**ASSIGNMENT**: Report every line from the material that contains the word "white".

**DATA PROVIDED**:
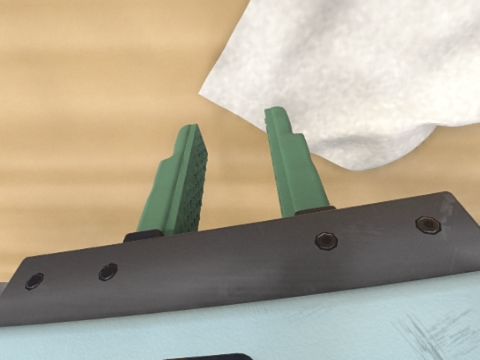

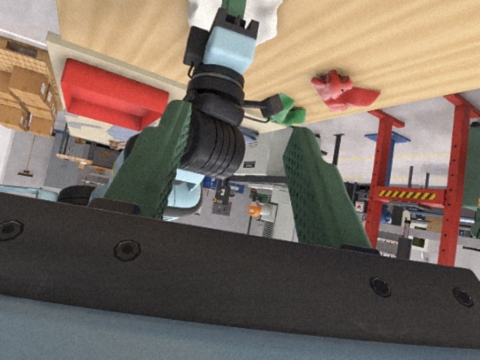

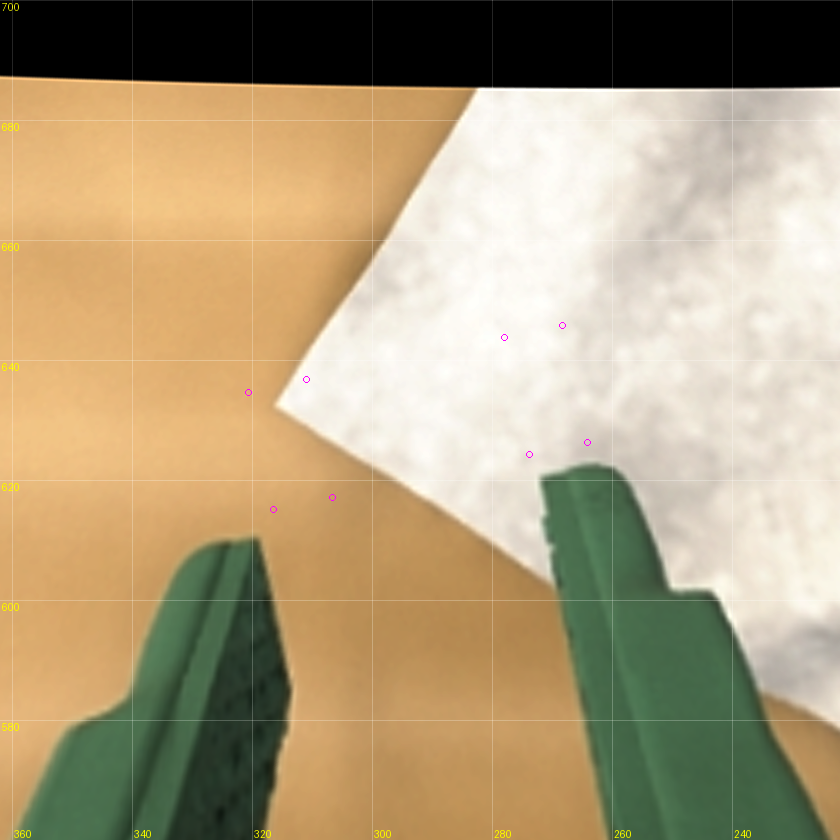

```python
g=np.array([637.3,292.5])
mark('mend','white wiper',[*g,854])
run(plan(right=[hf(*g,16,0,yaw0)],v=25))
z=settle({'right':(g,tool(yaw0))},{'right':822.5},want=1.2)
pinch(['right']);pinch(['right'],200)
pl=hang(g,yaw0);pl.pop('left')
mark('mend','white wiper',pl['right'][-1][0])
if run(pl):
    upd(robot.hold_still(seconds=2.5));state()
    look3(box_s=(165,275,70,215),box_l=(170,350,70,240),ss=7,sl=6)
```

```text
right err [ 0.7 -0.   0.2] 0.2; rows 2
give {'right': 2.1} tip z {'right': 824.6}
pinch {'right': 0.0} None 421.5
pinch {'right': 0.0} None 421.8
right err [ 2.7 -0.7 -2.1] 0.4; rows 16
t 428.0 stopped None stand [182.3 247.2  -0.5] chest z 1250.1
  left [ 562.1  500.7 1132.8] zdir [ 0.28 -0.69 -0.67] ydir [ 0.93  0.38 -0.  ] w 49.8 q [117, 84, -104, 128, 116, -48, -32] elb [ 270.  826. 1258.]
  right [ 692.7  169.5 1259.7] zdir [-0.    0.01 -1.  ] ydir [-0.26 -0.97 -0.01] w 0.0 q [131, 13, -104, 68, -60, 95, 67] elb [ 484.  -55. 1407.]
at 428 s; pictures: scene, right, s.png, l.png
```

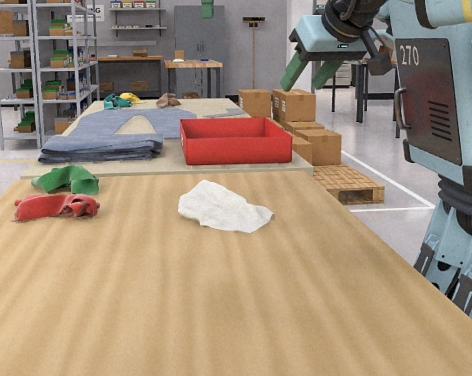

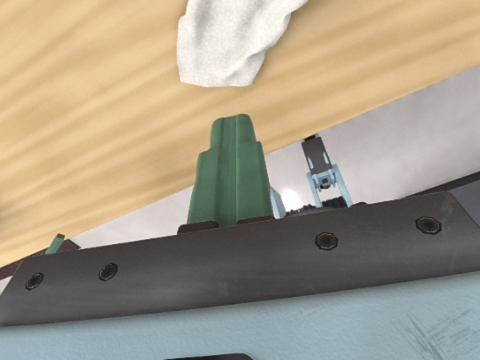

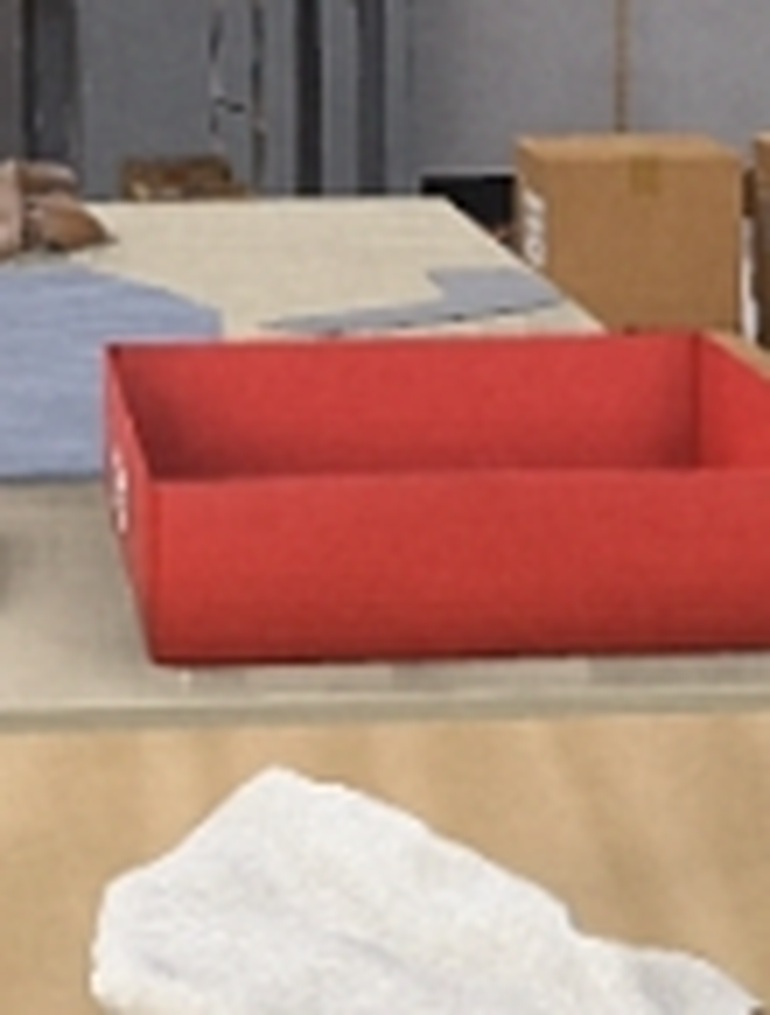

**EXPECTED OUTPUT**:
mark('mend','white wiper',[*g,854])
mark('mend','white wiper',pl['right'][-1][0])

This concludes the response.